- Cerro Kamuk Location within Costa Rica

Highest point
- Elevation: 3,549 m (11,644 ft)
- Coordinates: 9°17′N 83°02′W﻿ / ﻿9.283°N 83.033°W

Geography
- Location: Costa Rica
- Parent range: Cordillera de Talamanca

= Cerro Kamuk =

Mountain in Costa Rica

Cerro Kamuk (also known as Cerro Pico Blanco) is a mountain in the Cordillera de Talamanca, in La Amistad International Park, in eastern Costa Rica, close to the border with Panama. It rises to 3549 m above sea level. It is one of the highest mountains in Central America. Indigenous peoples of the area include the Bribris and Cabecar. The area protected comprised four national parks clustered together that became La Amistad Biosphere Reserve. UNESCO declared it a natural World Heritage Site in 1983. It is part of the Mesoamerican Biological Corridor, UNESCO's project shared by eight Central American countries (Panama, Costa Rica, Nicaragua, El Salvador, Honduras, Belize, Guatemala and Mexico) to help protect the remaining pristine mountain forest and wildlife of Central America.

== Access ==
A trail has been established to access the peak, which begins in the small community of Tres Colinas (Tres Colinas can be accessed by four-wheel drive from the town of Portero Grande).
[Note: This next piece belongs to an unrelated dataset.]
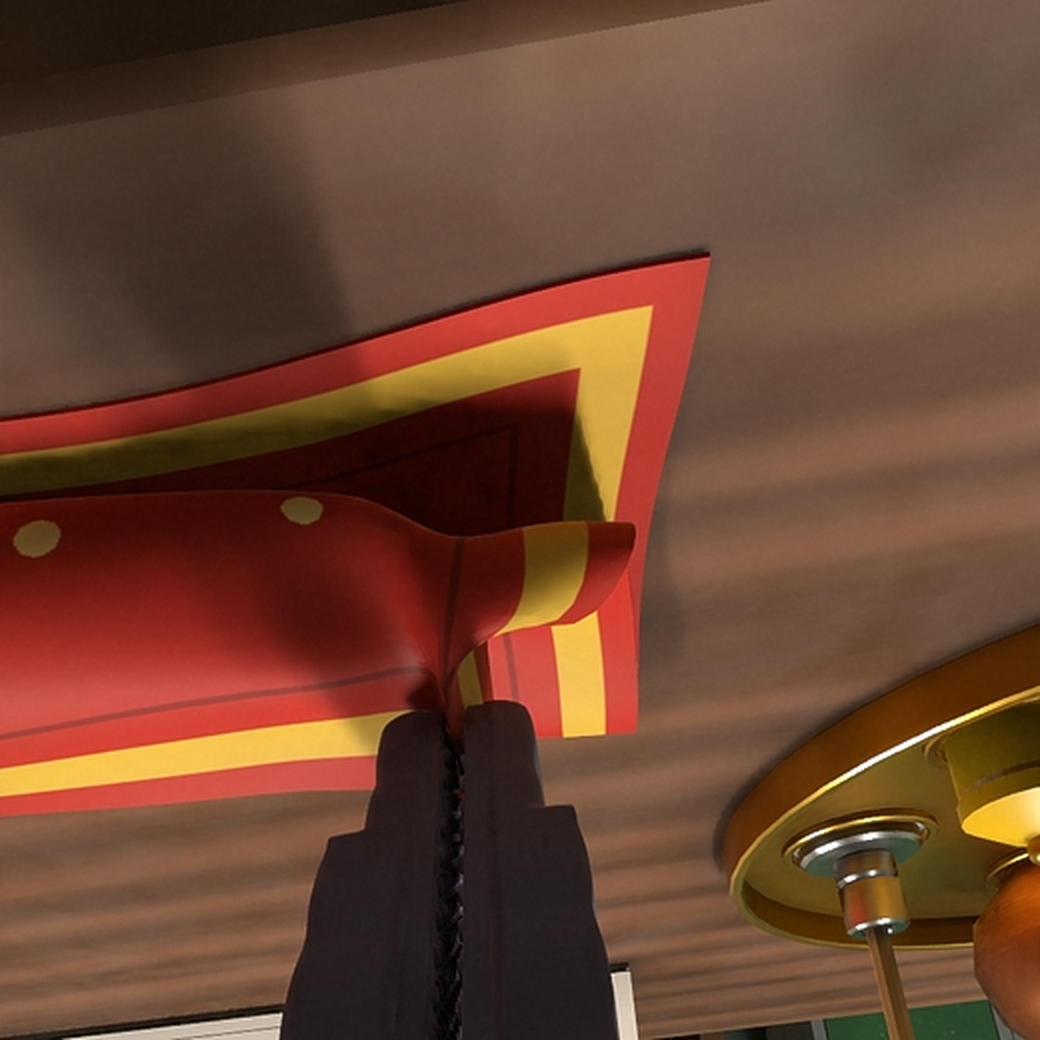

Access to the trail is primarily managed through the community-based organization called Asotur Tres Colinas. The National System of Conservation Areas or SINAC also has a station in Tres Colinas, but as of March 2020 it is not being staffed. The trek is 55 kilometers round trip with three designated camp areas along the route. Camp 1 is located just after kilometer 10 km along a small creek, camp 2 is at kilometer 18 km and also along a creek, and camp 3 is at kilometer 25 km, and the summit is at 27.5 km. Asotur currently requires that all parties be accompanied by a guide when entering the park via the Cerro Kamuk trail. The trail follows the ridge and crosses many other peaks including: Kutsi, Bekom, Kasir, Nai, Dudo, and Apri before arriving at Kamuk. Water is only easily accessible at camp areas.

== Flora and Fauna ==

The trail to Kamuk begins amidst former agricultural lands that are being reclaimed by forest, and then enters montane oak forest rich with epiphytes, at higher elevation the trail passes through peat bogs, and eventually enters páramo. Chusquea bamboo is common along the trail especially at higher elevation. The area is home to abundant wildlife including puma, jaguar, tayra, brocket deer and tapir.